It’s springtime in Western Montana! Which means it’s the start of the season of hiking, fly fishing, mountain biking, camping, etc. This can be a challenging season to fly fish, however it can also be one of the most fun seasons to fly fish. Springtime is challenging, because the river levels and the river’s clarity vary day-to-day, sometimes hour-to-hour. The warmer temps melt the snow, which then brings more water to the river basins as runoff. This runoff causes the tributary creeks that carry it to flow hard and fast, chiseling away the sediment lining the bank, and carrying it downstream, muddying the main river. Sometimes a warm night in April can cause above average flows that muddy the river the next morning. Flows will continue like this until spring runoff eventually takes place, raising the and muddying all the river systems until the main chunk of snowpack has dwindled.

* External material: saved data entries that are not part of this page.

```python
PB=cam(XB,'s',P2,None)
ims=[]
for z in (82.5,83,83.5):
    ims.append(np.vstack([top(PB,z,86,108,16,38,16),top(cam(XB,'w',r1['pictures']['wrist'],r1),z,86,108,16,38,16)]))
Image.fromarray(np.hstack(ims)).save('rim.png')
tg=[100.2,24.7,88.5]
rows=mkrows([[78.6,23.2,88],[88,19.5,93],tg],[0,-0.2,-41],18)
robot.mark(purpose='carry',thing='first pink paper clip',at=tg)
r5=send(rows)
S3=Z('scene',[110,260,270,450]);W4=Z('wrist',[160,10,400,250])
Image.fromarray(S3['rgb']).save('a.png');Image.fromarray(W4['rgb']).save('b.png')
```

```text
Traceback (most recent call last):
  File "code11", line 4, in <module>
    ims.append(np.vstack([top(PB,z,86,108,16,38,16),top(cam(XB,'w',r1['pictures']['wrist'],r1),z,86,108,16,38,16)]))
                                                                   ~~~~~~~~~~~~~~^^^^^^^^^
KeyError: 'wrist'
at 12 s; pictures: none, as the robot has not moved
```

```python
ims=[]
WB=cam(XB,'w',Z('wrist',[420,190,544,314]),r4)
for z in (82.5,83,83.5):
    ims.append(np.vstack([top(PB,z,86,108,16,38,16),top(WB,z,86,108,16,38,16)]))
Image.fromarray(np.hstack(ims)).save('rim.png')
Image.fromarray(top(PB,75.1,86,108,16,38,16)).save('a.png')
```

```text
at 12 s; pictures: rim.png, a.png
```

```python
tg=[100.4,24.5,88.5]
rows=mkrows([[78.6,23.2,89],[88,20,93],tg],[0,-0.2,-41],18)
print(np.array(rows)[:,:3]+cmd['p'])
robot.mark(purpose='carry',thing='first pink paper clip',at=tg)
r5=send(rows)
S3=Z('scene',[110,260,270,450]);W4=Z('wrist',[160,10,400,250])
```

When you are out on the water in the spring, you will notice the first signs of the season’s mayflies, and even a few caddis. In parts of Western Montana there is a late-winter/ early-spring stonefly called a Skwala, which can hatch in just enough number that the trout notice, and giving the angler the first big dry fly fishing of the spring season. The mayflies hatching this time of year include blue wing olives and larger drakes, oftentimes called March Browns, but could vary in color from grey to brown, and are just a spring mayfly drake, like the summer’s more ubiquitous green drake or mahogany. In the latter part of April and into the first parts of May, the first hatches of caddis flies will start. The first hatches of caddis on any river can be quite intense, oftentimes called windshield wiper hatches—aptly named because there are so many flies in the air that the angler needs to brush them from his or her sunglasses, to be able to see (It’s a bit of an exaggeration, and for those of you who’ve never experienced it, it’s not quite as Hitchcockian as it sounds, but it’s a rare and special thing).

Thankfully Western Montana and the Bitterroot Valley have knowledgeable fly shops to assist the angler in both tackle and advice.